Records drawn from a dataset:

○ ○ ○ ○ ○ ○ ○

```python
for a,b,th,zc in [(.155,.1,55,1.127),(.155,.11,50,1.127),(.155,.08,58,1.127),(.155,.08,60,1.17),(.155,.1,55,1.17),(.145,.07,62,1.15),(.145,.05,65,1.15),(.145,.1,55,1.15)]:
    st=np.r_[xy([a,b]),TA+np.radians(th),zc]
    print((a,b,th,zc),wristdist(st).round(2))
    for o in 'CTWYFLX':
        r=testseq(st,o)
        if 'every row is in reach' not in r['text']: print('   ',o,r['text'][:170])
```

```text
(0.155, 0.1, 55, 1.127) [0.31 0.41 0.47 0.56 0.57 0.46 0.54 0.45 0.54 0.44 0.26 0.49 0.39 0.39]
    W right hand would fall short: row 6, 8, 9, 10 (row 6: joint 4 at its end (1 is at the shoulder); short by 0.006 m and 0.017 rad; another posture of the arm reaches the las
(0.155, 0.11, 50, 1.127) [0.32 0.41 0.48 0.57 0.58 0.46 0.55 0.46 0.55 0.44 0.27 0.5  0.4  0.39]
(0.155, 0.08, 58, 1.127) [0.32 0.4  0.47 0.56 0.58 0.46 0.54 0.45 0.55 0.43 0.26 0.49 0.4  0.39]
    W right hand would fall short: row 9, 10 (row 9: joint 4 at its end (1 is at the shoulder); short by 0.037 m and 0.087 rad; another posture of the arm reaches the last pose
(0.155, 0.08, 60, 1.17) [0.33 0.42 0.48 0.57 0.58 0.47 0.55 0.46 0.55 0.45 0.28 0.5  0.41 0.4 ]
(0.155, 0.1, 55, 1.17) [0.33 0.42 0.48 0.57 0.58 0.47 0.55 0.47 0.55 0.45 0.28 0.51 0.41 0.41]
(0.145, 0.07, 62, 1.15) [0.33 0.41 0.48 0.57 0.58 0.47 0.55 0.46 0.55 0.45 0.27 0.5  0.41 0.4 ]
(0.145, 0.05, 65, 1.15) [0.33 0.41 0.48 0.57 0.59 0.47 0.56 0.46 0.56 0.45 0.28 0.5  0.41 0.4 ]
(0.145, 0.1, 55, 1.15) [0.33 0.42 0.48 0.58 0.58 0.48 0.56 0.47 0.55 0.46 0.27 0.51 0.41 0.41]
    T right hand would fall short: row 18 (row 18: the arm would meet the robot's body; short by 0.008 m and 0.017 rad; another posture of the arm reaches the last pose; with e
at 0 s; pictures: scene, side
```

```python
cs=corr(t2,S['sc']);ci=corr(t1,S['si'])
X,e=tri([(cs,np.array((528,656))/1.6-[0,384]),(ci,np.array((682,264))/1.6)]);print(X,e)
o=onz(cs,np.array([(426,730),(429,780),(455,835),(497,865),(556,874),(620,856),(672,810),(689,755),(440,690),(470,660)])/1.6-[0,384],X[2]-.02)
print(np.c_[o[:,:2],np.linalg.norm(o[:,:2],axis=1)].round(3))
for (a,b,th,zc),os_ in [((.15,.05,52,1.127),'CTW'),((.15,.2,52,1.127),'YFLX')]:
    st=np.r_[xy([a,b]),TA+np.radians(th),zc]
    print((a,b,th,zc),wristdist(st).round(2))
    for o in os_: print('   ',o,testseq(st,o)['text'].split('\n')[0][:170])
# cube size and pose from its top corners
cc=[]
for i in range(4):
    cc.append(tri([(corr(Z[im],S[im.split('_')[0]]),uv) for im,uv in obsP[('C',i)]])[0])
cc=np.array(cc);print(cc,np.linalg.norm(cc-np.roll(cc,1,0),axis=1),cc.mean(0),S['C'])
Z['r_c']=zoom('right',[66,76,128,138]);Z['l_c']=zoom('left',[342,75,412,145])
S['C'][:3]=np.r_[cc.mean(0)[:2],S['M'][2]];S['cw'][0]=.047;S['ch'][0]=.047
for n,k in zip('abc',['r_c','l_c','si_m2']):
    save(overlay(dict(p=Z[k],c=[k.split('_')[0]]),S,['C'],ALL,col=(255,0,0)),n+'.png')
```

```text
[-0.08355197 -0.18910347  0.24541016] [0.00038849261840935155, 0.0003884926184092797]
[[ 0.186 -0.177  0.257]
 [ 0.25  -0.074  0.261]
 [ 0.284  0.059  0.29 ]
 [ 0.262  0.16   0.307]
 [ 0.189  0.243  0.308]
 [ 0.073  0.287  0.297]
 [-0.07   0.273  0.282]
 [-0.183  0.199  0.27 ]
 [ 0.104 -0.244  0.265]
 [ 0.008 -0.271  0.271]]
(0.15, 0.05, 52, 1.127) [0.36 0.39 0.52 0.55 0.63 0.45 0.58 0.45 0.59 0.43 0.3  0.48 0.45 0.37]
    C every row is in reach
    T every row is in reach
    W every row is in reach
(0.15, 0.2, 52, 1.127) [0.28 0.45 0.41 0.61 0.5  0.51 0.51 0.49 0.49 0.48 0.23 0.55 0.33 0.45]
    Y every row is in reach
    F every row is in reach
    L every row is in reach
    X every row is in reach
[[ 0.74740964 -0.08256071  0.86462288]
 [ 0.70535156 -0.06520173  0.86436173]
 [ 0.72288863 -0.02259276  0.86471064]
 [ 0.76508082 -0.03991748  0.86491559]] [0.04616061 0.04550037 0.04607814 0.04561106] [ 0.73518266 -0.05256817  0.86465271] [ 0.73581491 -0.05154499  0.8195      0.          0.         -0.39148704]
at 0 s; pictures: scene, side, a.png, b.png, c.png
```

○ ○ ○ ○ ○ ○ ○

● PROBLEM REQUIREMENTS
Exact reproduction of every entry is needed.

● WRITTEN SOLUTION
```python
for a,b,th,zc in [(.155,.1,55,1.127),(.155,.11,50,1.127),(.155,.08,58,1.127),(.155,.08,60,1.17),(.155,.1,55,1.17),(.145,.07,62,1.15),(.145,.05,65,1.15),(.145,.1,55,1.15)]:
    st=np.r_[xy([a,b]),TA+np.radians(th),zc]
    print((a,b,th,zc),wristdist(st).round(2))
    for o in 'CTWYFLX':
        r=testseq(st,o)
        if 'every row is in reach' not in r['text']: print('   ',o,r['text'][:170])
```

```text
(0.155, 0.1, 55, 1.127) [0.31 0.41 0.47 0.56 0.57 0.46 0.54 0.45 0.54 0.44 0.26 0.49 0.39 0.39]
    W right hand would fall short: row 6, 8, 9, 10 (row 6: joint 4 at its end (1 is at the shoulder); short by 0.006 m and 0.017 rad; another posture of the arm reaches the las
(0.155, 0.11, 50, 1.127) [0.32 0.41 0.48 0.57 0.58 0.46 0.55 0.46 0.55 0.44 0.27 0.5  0.4  0.39]
(0.155, 0.08, 58, 1.127) [0.32 0.4  0.47 0.56 0.58 0.46 0.54 0.45 0.55 0.43 0.26 0.49 0.4  0.39]
    W right hand would fall short: row 9, 10 (row 9: joint 4 at its end (1 is at the shoulder); short by 0.037 m and 0.087 rad; another posture of the arm reaches the last pose
(0.155, 0.08, 60, 1.17) [0.33 0.42 0.48 0.57 0.58 0.47 0.55 0.46 0.55 0.45 0.28 0.5  0.41 0.4 ]
(0.155, 0.1, 55, 1.17) [0.33 0.42 0.48 0.57 0.58 0.47 0.55 0.47 0.55 0.45 0.28 0.51 0.41 0.41]
(0.145, 0.07, 62, 1.15) [0.33 0.41 0.48 0.57 0.58 0.47 0.55 0.46 0.55 0.45 0.27 0.5  0.41 0.4 ]
(0.145, 0.05, 65, 1.15) [0.33 0.41 0.48 0.57 0.59 0.47 0.56 0.46 0.56 0.45 0.28 0.5  0.41 0.4 ]
(0.145, 0.1, 55, 1.15) [0.33 0.42 0.48 0.58 0.58 0.48 0.56 0.47 0.55 0.46 0.27 0.51 0.41 0.41]
    T right hand would fall short: row 18 (row 18: the arm would meet the robot's body; short by 0.008 m and 0.017 rad; another posture of the arm reaches the last pose; with e
at 0 s; pictures: scene, side
```

```python
cs=corr(t2,S['sc']);ci=corr(t1,S['si'])
X,e=tri([(cs,np.array((528,656))/1.6-[0,384]),(ci,np.array((682,264))/1.6)]);print(X,e)
o=onz(cs,np.array([(426,730),(429,780),(455,835),(497,865),(556,874),(620,856),(672,810),(689,755),(440,690),(470,660)])/1.6-[0,384],X[2]-.02)
print(np.c_[o[:,:2],np.linalg.norm(o[:,:2],axis=1)].round(3))
for (a,b,th,zc),os_ in [((.15,.05,52,1.127),'CTW'),((.15,.2,52,1.127),'YFLX')]:
    st=np.r_[xy([a,b]),TA+np.radians(th),zc]
    print((a,b,th,zc),wristdist(st).round(2))
    for o in os_: print('   ',o,testseq(st,o)['text'].split('\n')[0][:170])
# cube size and pose from its top corners
cc=[]
for i in range(4):
    cc.append(tri([(corr(Z[im],S[im.split('_')[0]]),uv) for im,uv in obsP[('C',i)]])[0])
cc=np.array(cc);print(cc,np.linalg.norm(cc-np.roll(cc,1,0),axis=1),cc.mean(0),S['C'])
Z['r_c']=zoom('right',[66,76,128,138]);Z['l_c']=zoom('left',[342,75,412,145])
S['C'][:3]=np.r_[cc.mean(0)[:2],S['M'][2]];S['cw'][0]=.047;S['ch'][0]=.047
for n,k in zip('abc',['r_c','l_c','si_m2']):
    save(overlay(dict(p=Z[k],c=[k.split('_')[0]]),S,['C'],ALL,col=(255,0,0)),n+'.png')
```

```text
[-0.08355197 -0.18910347  0.24541016] [0.00038849261840935155, 0.0003884926184092797]
[[ 0.186 -0.177  0.257]
 [ 0.25  -0.074  0.261]
 [ 0.284  0.059  0.29 ]
 [ 0.262  0.16   0.307]
 [ 0.189  0.243  0.308]
 [ 0.073  0.287  0.297]
 [-0.07   0.273  0.282]
 [-0.183  0.199  0.27 ]
 [ 0.104 -0.244  0.265]
 [ 0.008 -0.271  0.271]]
(0.15, 0.05, 52, 1.127) [0.36 0.39 0.52 0.55 0.63 0.45 0.58 0.45 0.59 0.43 0.3  0.48 0.45 0.37]
    C every row is in reach
    T every row is in reach
    W every row is in reach
(0.15, 0.2, 52, 1.127) [0.28 0.45 0.41 0.61 0.5  0.51 0.51 0.49 0.49 0.48 0.23 0.55 0.33 0.45]
    Y every row is in reach
    F every row is in reach
    L every row is in reach
    X every row is in reach
[[ 0.74740964 -0.08256071  0.86462288]
 [ 0.70535156 -0.06520173  0.86436173]
 [ 0.72288863 -0.02259276  0.86471064]
 [ 0.76508082 -0.03991748  0.86491559]] [0.04616061 0.04550037 0.04607814 0.04561106] [ 0.73518266 -0.05256817  0.86465271] [ 0.73581491 -0.05154499  0.8195      0.          0.         -0.39148704]
at 0 s; pictures: scene, side, a.png, b.png, c.png
```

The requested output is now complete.